How do children learn to read? The brain has specific areas that are for seeing, hearing, and even our senses, but not reading. Different parts of the brain need to work together for a child to read. Oral language has been spoken for over 100,000 years, but written language only between 5,000 – 6,000 years.  Because of this, many educators call learning to read “cracking the code.”  The following steps describe what a child goes through to acquire the skills to read.  It is utterly amazing!

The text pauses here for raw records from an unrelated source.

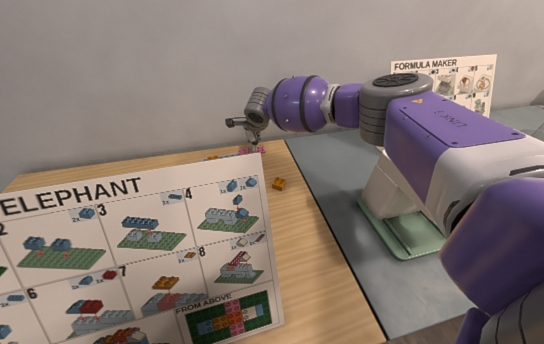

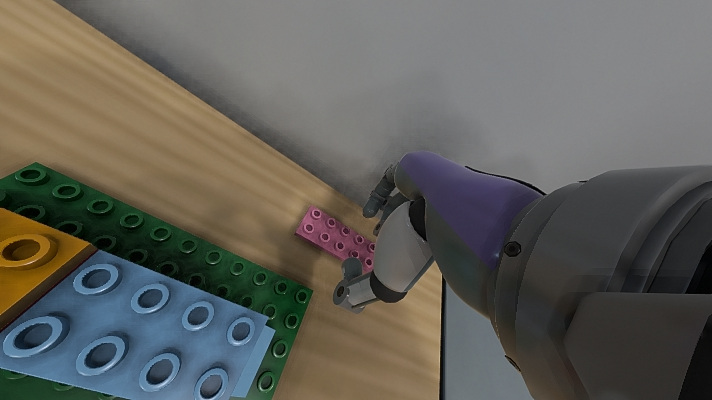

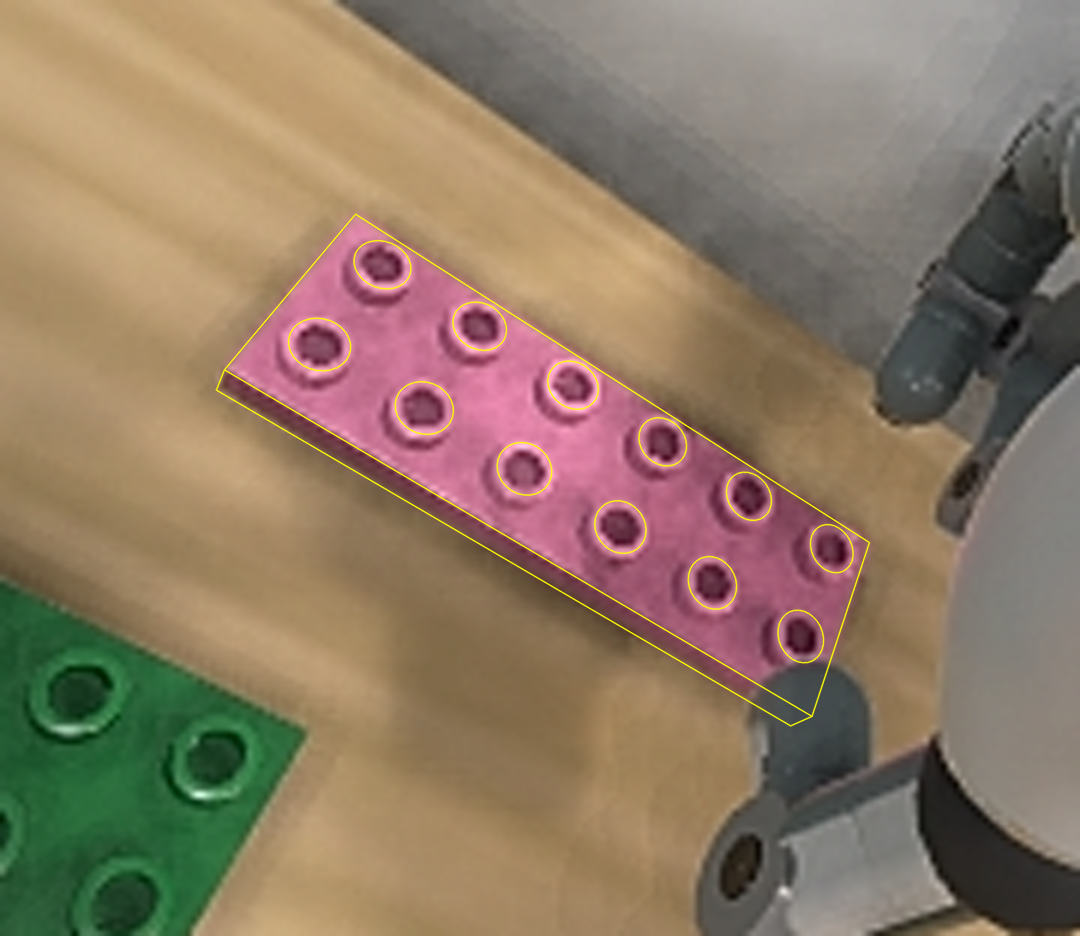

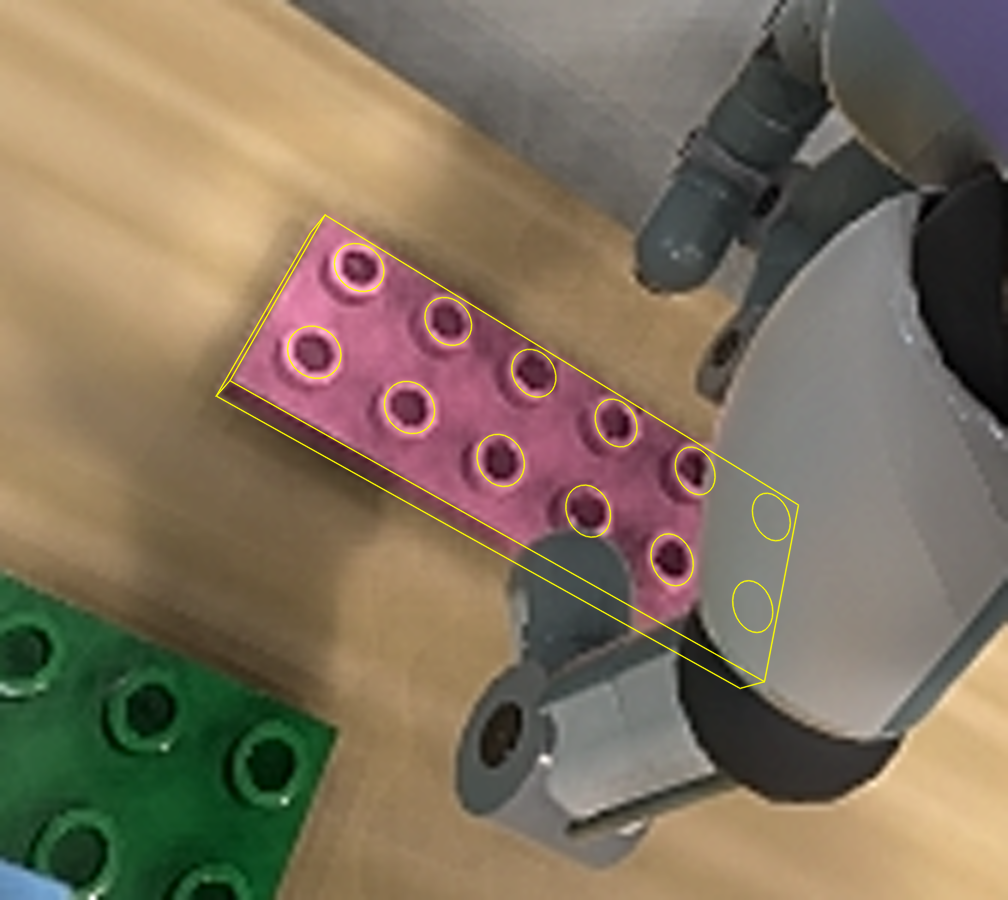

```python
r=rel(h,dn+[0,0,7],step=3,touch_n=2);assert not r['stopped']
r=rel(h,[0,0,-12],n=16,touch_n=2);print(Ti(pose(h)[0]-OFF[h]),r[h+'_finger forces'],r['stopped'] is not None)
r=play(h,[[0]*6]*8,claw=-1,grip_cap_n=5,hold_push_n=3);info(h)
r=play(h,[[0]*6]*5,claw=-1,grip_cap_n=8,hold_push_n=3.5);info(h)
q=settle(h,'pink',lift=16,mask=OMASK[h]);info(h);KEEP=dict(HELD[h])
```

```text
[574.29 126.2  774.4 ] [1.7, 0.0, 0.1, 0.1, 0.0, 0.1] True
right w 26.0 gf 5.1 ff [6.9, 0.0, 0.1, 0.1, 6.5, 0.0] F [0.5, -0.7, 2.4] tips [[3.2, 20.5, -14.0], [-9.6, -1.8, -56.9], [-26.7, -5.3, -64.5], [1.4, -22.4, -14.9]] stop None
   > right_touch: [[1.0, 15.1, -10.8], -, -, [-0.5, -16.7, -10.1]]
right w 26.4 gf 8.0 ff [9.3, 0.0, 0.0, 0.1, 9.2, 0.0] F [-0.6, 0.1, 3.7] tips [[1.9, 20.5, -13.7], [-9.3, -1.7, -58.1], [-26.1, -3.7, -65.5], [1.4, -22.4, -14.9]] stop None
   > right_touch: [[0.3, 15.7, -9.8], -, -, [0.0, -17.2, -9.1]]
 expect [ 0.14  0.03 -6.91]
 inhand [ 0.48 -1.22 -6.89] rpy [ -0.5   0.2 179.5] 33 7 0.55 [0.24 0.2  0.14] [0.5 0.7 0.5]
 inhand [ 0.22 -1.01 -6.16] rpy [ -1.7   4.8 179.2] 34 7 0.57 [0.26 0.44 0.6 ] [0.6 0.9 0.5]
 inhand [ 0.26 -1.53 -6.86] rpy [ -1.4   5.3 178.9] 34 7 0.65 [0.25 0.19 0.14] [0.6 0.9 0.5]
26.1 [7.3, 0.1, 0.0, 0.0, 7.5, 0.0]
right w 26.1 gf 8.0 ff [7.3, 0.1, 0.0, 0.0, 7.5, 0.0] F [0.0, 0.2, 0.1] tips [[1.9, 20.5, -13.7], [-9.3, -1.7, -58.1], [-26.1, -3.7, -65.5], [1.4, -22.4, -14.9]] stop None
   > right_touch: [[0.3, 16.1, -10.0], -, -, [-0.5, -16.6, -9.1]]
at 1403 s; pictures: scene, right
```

The Pre-Reading stage is when “reading readiness” starts.  During this stage, children recognize that spoken language is made up of individual sounds.  This is called Phonemic awareness.  It is also the time when Alphabetic Awareness occurs. It would be one thing if memorizing the ABCs was all that was needed, but a child needs to also match the correct sound to each letter. To make things more complicated there are 26 letters and 44 sounds. Some of those letters have two different sounds AND there are letters that have the same sound.  This is such an abstract concept.  The letters are just symbols that have no context for a young child.  If you say the word apple, a child knows what an apple is because it’s a concrete item.  Letters are just abstract symbols.  The letter A could be represented by anything, except thousands of years ago it was decided that it should be A.

Once a child has learned the 26 letters and the consonant and short vowel sounds that represent each letter, that child has entered the Emergent Stage of reading.  During this stage, children learn how to connect written letters to verbally decode a word.  This blending skill is slow at first. And why not, this is more difficult that is sounds.  Take for example the word dogDog is made up of three sounds that are connected to three letters: d-o-g. To be able to read the word dog, a child must recognize the letters, the sounds that are connected to the letters, and then understand that by putting these abstract sounds together, it creates a new, larger symbol, called a word. In this case, dog. When a child can do this, she has reached the unexplainable moment of Cracking the Code. There are many more steps a child will take before becoming an independent reader, but the magic happens at the beginning when the code is cracked and the abstract becomes concrete.